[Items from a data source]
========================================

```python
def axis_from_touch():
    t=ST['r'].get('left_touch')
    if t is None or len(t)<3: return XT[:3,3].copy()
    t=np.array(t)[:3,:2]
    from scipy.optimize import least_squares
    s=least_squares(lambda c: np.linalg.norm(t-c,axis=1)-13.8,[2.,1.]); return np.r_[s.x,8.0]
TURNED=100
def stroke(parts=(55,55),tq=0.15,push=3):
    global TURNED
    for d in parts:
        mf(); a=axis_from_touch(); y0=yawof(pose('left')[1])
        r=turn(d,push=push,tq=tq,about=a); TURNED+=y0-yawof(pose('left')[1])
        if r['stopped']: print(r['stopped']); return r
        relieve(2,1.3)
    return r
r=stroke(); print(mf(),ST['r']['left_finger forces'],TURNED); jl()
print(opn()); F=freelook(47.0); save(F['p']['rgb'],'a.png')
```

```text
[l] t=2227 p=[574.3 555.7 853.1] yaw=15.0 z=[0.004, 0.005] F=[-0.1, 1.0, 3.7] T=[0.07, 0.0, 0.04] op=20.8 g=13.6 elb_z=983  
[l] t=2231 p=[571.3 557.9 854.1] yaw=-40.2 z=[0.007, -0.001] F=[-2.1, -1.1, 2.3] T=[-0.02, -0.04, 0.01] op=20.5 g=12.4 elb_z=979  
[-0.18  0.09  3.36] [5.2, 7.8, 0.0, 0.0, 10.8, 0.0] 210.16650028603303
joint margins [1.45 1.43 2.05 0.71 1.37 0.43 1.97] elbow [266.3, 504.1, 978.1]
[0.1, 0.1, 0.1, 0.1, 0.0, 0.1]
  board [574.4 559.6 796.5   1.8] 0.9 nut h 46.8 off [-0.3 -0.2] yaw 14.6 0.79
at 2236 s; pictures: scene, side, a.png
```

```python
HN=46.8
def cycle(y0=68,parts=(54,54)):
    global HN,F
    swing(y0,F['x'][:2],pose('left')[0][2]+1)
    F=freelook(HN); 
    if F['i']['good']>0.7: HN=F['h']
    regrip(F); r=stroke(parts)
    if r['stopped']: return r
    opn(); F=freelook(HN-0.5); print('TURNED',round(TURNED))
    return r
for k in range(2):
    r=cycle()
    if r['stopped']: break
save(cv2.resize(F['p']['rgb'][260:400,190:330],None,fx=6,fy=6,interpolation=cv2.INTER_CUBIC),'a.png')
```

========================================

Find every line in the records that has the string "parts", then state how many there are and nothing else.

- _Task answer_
4